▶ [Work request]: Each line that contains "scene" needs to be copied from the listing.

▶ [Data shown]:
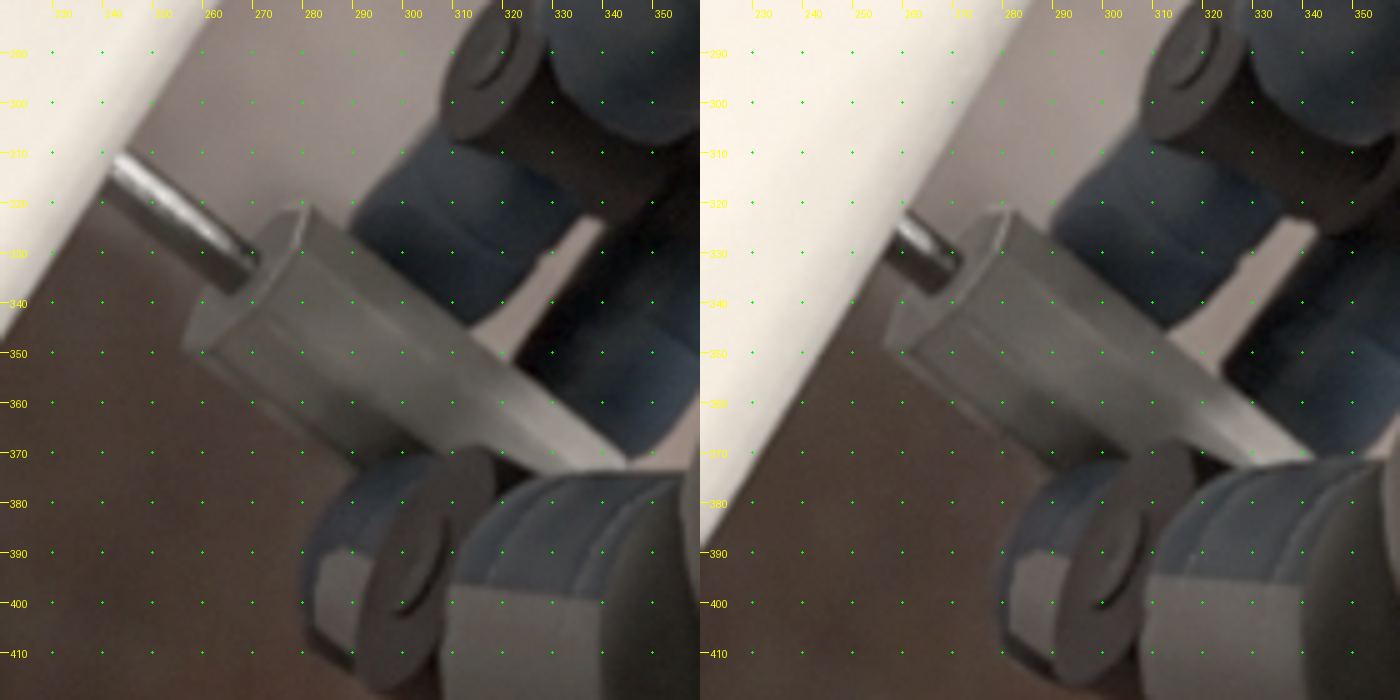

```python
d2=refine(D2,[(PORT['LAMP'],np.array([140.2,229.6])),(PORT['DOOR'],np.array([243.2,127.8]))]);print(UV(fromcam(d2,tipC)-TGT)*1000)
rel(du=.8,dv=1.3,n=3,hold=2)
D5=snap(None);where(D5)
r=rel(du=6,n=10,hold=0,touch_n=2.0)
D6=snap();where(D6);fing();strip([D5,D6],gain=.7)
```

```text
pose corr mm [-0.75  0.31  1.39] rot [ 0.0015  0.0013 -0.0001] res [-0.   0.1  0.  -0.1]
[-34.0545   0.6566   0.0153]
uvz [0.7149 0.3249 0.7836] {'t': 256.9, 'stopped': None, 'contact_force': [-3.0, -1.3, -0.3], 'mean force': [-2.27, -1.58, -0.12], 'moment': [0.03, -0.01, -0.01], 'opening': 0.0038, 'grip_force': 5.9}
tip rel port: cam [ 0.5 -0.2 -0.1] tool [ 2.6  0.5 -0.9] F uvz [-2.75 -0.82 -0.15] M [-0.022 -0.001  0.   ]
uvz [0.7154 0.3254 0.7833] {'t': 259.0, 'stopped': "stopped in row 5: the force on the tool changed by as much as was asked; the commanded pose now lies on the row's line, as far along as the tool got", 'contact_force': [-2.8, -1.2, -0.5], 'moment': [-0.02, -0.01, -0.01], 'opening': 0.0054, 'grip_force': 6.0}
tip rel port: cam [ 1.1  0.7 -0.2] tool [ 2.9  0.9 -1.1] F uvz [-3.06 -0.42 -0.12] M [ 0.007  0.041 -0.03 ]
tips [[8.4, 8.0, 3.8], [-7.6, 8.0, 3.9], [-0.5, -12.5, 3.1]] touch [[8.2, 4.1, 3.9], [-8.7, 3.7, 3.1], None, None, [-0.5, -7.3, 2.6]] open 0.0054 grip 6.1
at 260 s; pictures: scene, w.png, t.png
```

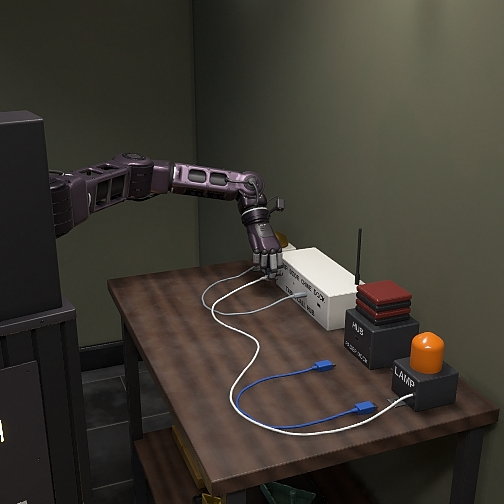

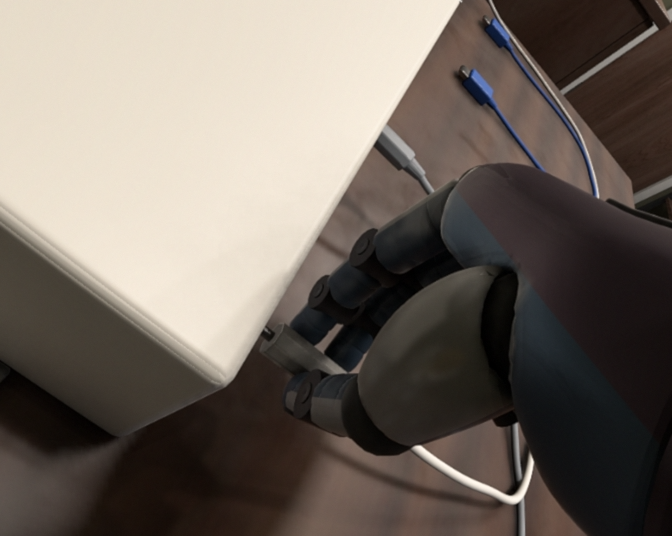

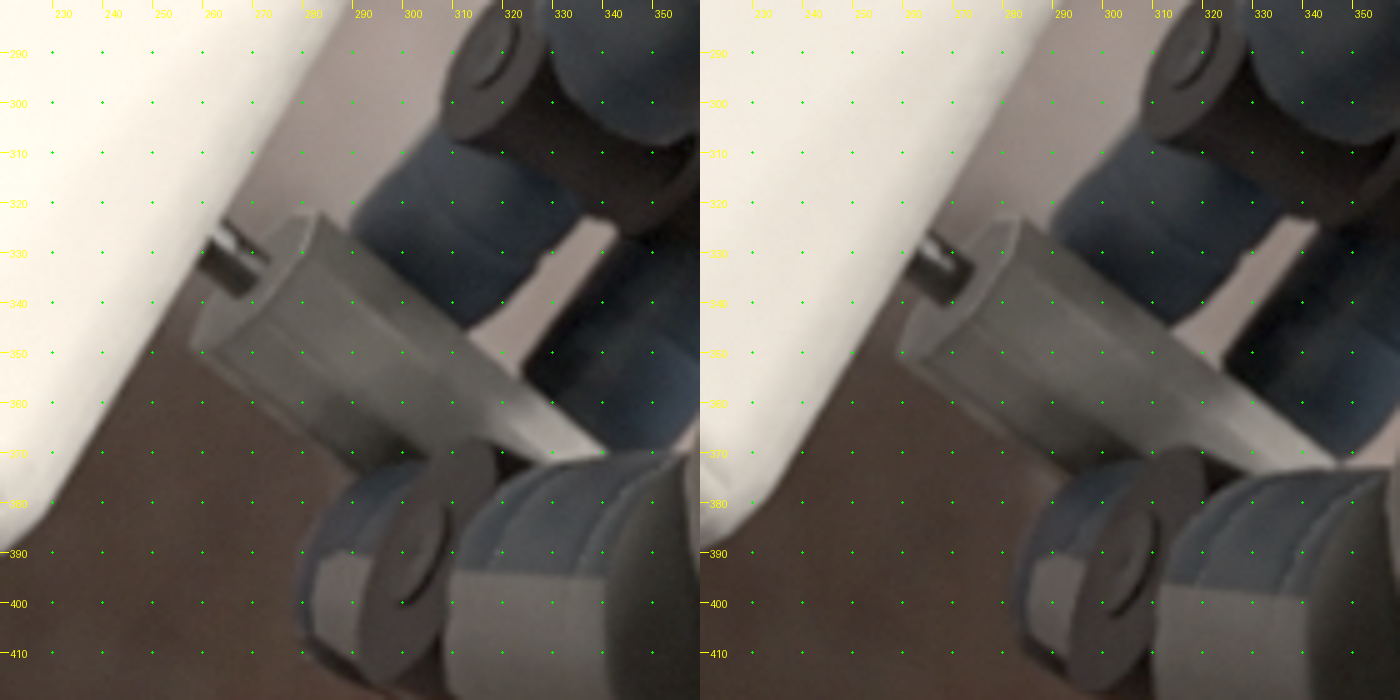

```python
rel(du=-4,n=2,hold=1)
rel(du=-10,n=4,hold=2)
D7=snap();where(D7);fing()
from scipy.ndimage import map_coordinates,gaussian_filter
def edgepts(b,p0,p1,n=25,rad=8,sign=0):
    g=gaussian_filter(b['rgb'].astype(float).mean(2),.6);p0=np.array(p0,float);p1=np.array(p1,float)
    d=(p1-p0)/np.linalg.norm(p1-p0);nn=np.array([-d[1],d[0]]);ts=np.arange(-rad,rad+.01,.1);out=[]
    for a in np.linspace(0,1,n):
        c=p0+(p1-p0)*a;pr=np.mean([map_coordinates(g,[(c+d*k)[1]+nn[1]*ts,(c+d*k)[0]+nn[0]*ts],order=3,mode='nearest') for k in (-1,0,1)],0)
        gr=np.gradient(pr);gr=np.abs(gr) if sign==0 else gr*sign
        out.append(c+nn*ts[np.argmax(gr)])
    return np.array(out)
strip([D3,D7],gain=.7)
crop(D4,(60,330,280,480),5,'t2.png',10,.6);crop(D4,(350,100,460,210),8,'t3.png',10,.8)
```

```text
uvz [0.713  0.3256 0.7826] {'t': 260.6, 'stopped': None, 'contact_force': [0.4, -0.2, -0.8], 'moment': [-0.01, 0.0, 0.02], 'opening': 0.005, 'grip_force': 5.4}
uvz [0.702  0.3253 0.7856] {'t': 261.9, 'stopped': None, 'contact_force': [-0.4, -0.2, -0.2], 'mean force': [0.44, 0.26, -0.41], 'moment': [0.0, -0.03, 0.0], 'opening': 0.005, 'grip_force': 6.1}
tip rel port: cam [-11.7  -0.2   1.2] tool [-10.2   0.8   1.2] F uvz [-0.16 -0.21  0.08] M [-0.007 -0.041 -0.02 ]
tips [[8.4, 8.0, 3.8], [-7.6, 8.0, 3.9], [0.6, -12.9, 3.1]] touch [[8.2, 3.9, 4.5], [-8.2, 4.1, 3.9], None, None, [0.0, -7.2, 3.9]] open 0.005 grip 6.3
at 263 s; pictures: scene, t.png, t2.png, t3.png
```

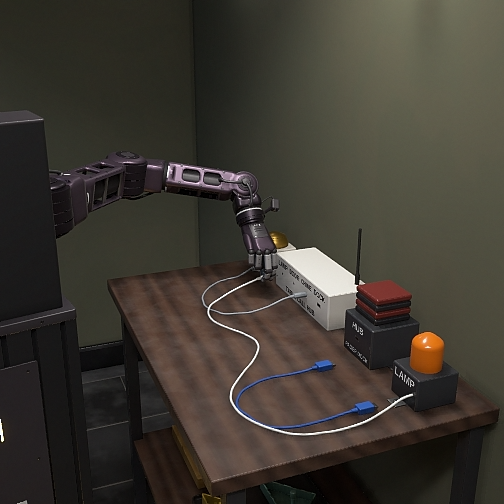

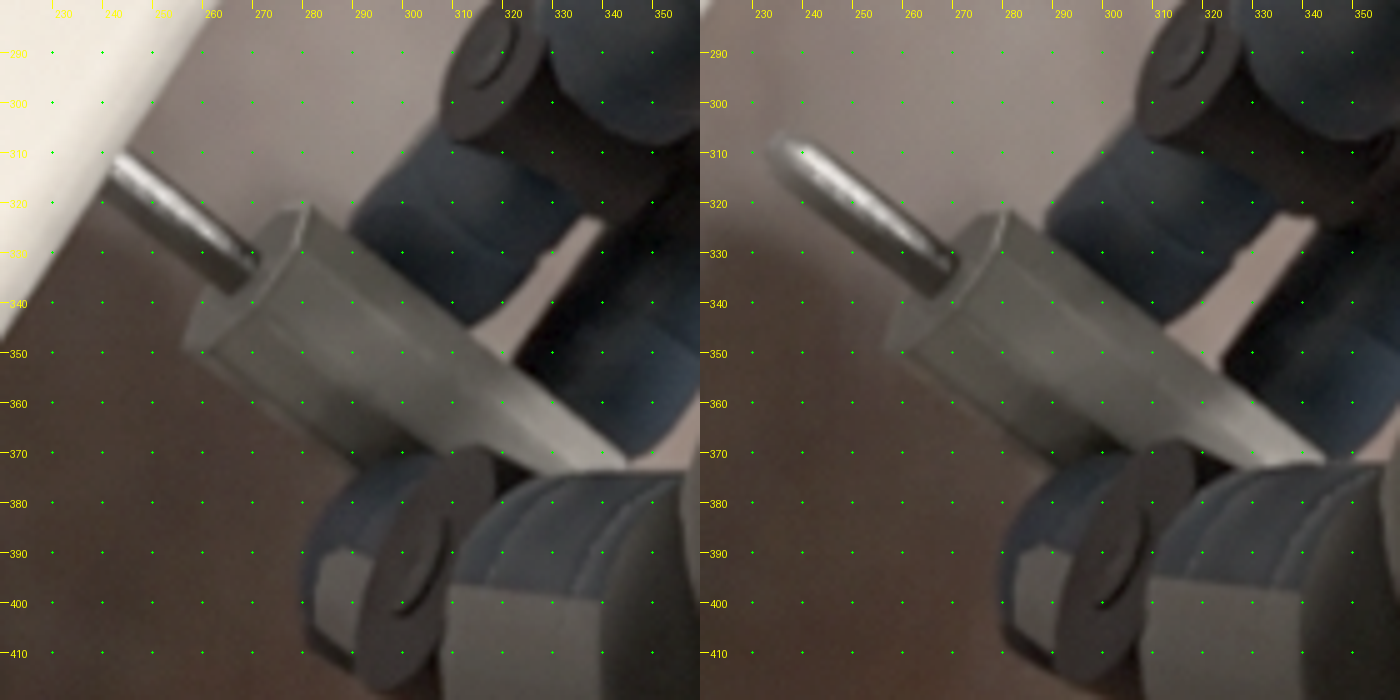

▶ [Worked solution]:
at 260 s; pictures: scene, w.png, t.png
at 263 s; pictures: scene, t.png, t2.png, t3.png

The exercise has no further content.